Camus, por sua vez, propõe uma ética do “homem revoltado”: alguém que, mesmo sabendo que a vida é absurda, sem garantias morais ou metafísicas, escolhe não trair a dignidade dos outros. A honestidade de admitir que poderia ter sido outro, num outro contexto. Isso faz parte da ética trágica de Nietzsche: viver com lucidez e sem falsas purezas.

O que a raiva mostra? Que mesmo uma pessoa racional e ética pode, em certas situações limite, aceder a uma violência interna que não sabia ter. Que a justiça violada, especialmente quando sentimos que fomos alvo de uma afronta gratuita, desperta instintos primordiais de retaliação. Que a ideia de “fazer justiça com as próprias mãos” aparece não apenas em bárbaros, mas em qualquer pessoa sob emoção intensa. Freud explica o que é o transbordamento da pulsão agressiva (Thanatos). Quando a civilização (superego, normas sociais) se vê traída, como no caso de alguém violar o que é nosso e “inviolável”, o impulso de destruição emerge, antes que a razão consiga contê-lo. Não a moral de fachada, mas a moral lúcida, que sabe que a virtude, quando existe, é frágil, ocasional e preciosa.

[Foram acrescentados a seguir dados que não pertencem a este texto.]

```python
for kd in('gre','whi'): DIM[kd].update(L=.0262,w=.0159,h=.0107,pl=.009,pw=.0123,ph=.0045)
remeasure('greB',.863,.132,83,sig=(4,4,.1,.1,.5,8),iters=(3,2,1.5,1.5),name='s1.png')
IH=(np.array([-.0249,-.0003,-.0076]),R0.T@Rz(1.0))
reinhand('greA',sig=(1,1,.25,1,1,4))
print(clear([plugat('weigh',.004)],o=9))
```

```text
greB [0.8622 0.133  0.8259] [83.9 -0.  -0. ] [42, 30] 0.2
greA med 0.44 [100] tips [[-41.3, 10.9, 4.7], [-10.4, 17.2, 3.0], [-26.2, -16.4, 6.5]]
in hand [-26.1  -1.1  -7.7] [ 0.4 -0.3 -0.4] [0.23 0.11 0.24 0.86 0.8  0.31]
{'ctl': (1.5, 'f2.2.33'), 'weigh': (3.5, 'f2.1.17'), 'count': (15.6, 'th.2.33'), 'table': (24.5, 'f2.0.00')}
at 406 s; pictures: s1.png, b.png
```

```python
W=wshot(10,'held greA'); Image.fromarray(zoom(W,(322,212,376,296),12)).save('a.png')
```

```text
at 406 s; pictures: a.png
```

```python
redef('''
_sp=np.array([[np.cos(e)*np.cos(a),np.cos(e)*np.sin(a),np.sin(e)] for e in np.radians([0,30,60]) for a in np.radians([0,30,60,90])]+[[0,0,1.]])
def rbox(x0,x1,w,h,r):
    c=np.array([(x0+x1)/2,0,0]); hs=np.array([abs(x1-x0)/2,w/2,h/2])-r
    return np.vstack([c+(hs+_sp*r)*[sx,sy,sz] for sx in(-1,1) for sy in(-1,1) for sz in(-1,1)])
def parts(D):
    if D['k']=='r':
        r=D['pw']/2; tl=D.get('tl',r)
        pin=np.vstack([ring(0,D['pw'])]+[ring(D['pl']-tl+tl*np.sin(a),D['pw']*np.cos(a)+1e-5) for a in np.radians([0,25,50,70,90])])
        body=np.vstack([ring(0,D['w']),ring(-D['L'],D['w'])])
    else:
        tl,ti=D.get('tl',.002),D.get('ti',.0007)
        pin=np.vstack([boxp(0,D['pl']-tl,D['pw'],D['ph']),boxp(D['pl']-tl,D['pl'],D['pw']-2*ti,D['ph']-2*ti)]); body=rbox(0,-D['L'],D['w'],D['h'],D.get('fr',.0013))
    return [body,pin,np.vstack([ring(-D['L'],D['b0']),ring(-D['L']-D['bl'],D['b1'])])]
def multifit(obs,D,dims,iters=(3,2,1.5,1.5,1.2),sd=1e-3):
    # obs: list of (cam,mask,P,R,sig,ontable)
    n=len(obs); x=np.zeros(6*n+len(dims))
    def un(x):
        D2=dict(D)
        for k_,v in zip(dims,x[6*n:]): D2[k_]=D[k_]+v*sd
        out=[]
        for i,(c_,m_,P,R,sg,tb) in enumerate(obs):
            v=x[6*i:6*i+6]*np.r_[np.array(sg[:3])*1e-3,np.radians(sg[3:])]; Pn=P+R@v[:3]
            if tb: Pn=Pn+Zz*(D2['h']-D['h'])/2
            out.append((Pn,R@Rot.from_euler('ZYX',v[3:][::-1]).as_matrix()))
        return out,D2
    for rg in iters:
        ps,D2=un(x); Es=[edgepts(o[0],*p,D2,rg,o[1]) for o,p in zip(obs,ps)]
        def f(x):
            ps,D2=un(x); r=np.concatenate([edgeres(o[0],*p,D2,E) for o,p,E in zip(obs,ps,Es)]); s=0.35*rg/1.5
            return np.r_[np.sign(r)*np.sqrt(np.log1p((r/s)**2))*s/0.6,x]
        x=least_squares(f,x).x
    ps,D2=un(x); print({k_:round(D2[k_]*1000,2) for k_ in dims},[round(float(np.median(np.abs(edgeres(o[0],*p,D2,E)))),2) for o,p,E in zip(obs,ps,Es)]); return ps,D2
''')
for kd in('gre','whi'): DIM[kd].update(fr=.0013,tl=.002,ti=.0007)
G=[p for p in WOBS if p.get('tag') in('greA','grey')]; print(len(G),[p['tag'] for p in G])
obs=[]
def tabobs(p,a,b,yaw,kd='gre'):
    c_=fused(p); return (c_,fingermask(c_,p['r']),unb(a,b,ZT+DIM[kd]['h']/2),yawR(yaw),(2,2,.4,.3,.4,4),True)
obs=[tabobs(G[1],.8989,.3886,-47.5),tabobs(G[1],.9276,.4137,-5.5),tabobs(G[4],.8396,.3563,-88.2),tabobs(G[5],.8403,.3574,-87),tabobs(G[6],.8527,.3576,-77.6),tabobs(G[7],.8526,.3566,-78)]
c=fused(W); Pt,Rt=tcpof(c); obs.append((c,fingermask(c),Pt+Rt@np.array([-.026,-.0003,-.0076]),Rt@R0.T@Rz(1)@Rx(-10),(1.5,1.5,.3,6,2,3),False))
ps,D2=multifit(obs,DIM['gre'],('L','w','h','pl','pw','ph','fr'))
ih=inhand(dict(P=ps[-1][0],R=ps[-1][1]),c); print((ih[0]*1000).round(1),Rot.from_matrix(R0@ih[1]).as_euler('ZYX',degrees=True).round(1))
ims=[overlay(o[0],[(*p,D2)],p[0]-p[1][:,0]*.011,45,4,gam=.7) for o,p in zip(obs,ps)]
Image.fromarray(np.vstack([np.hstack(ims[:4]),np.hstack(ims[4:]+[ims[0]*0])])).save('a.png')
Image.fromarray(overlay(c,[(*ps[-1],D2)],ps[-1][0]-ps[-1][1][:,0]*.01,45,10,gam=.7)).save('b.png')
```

Um dia, ao entrar na garagem, encontrei o meu carro vandalizado. A porta do condutor estava escachada, e alguém, num ato de violência muda, tentara roubar o autorrádio. Não conseguiu. Mas o estrago estava feito — no carro, sim, mas sobretudo em mim. Naquele instante, fui invadido por uma raiva primitiva, súbita, descontrolada. Se o culpado estivesse ali, ao alcance da mão, não sei do que teria sido capaz. E não digo isto com orgulho, nem sequer com vergonha. Digo-o com lucidez. Naquele momento, eu seria capaz de matar.
Felizmente - ou por sorte, ou por acaso - o assaltante já estava longe. E eu, passado o turbilhão, recuperei a sobriedade do pensamento. Mas o que ficou não foi apenas a memória de um objeto danificado. Foi algo mais profundo: a revelação de mim mesmo. Porque, no fundo, essa reação violenta e imediata não me surpreendeu tanto quanto deveria. Ao contrário: confirmou uma suspeita antiga que cultivo como quem guarda uma verdade incómoda - a de que nem eu sou imune à barbárie. Que a minha “boa conduta” não é virtude sólida, mas algo que aconteceu até hoje por acaso, por falta de ocasião ou por medo das consequências. Não me iludo. Nem por mim ponho as mãos no fogo.
E é por isso que me considero um pessimista antropológico. Porque não acredito que o ser humano, por natureza, seja bom ou digno de confiança. O que nos impede de prevaricar, de mentir, de fugir aos impostos, de matar por raiva ou cobiça, não é a virtude - é o contexto. São os freios sociais, a vigilância, o medo da punição. Removidas essas barreiras, muitos - talvez a maioria - fariam o que condenam nos outros.
Incluo-me nisso. E essa é a única base possível, ao meu ver, para uma moral honesta: não confiar cegamente nem sequer na própria integridade. Não me orgulho disso. Mas é esta consciência trágica — esta vigilância humilde - que me impede de cair na arrogância moral de tantos que pregam virtudes, mas que, à primeira prova, se revelam tão egoístas quanto aqueles que condenam. A moral, se é que existe, nasce dessa tensão: entre o impulso e a contenção, entre o instinto e a consciência, entre o que eu sou e o que decido ser. E essa decisão, que hoje me impediu de agir com violência, pode amanhã falhar.